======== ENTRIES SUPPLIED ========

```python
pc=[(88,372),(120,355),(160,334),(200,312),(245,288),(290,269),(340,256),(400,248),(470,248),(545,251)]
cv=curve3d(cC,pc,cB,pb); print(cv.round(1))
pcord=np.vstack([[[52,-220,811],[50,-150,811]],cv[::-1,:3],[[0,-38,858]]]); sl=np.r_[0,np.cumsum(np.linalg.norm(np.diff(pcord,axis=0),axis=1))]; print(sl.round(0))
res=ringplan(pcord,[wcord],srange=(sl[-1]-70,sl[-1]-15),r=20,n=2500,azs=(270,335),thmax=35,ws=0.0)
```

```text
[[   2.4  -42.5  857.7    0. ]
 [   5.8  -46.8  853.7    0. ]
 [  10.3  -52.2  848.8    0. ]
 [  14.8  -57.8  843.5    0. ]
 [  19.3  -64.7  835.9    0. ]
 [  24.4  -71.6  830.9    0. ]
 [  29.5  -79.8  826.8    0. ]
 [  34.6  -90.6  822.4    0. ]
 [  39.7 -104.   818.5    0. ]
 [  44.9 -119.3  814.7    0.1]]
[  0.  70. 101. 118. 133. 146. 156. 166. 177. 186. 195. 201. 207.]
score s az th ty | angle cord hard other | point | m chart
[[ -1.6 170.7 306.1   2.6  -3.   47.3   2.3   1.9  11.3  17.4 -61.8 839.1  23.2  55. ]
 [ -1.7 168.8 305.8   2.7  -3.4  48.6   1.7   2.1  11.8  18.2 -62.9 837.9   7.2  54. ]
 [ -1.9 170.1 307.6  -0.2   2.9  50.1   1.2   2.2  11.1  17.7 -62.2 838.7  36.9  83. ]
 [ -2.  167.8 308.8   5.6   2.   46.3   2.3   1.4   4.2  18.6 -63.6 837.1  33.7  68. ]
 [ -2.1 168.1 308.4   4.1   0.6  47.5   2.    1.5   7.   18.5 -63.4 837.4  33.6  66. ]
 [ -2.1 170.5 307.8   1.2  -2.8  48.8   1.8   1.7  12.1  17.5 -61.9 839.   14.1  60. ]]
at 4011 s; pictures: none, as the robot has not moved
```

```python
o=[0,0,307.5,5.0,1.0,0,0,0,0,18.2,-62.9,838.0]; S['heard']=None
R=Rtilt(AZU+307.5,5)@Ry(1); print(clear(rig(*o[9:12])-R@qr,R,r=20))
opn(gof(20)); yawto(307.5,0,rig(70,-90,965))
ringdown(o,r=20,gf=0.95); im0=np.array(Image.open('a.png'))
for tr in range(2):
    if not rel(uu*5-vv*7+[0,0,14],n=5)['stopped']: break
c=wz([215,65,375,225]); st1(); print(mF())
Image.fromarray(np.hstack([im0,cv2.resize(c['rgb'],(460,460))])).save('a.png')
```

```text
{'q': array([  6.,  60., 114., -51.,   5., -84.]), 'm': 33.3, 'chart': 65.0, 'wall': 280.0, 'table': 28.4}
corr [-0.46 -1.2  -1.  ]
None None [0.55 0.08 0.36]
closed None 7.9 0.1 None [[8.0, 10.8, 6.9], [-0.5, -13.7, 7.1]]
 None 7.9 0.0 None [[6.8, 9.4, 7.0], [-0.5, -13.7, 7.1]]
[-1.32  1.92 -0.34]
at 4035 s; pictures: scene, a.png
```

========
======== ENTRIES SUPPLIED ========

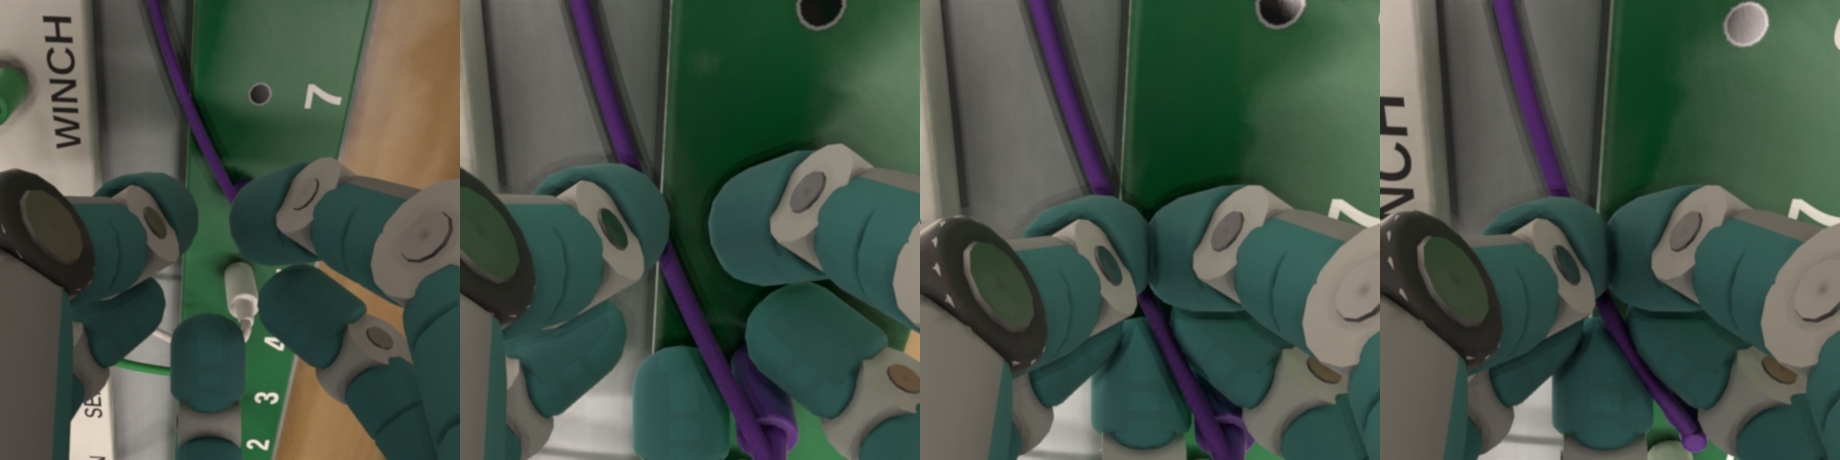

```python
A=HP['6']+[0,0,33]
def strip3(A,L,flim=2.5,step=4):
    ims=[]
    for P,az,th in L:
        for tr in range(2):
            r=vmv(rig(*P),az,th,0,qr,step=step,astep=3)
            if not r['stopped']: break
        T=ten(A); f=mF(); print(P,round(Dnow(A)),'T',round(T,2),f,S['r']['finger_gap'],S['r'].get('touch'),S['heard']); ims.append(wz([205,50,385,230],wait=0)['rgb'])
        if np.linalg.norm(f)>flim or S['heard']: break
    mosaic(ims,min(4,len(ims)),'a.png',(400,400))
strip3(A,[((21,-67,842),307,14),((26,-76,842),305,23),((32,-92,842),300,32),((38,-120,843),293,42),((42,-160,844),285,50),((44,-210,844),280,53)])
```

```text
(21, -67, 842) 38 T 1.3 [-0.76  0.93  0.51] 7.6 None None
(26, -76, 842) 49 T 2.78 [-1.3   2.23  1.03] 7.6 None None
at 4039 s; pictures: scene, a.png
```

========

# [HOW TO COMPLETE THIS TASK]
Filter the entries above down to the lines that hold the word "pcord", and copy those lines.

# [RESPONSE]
pcord=np.vstack([[[52,-220,811],[50,-150,811]],cv[::-1,:3],[[0,-38,858]]]); sl=np.r_[0,np.cumsum(np.linalg.norm(np.diff(pcord,axis=0),axis=1))]; print(sl.round(0))
res=ringplan(pcord,[wcord],srange=(sl[-1]-70,sl[-1]-15),r=20,n=2500,azs=(270,335),thmax=35,ws=0.0)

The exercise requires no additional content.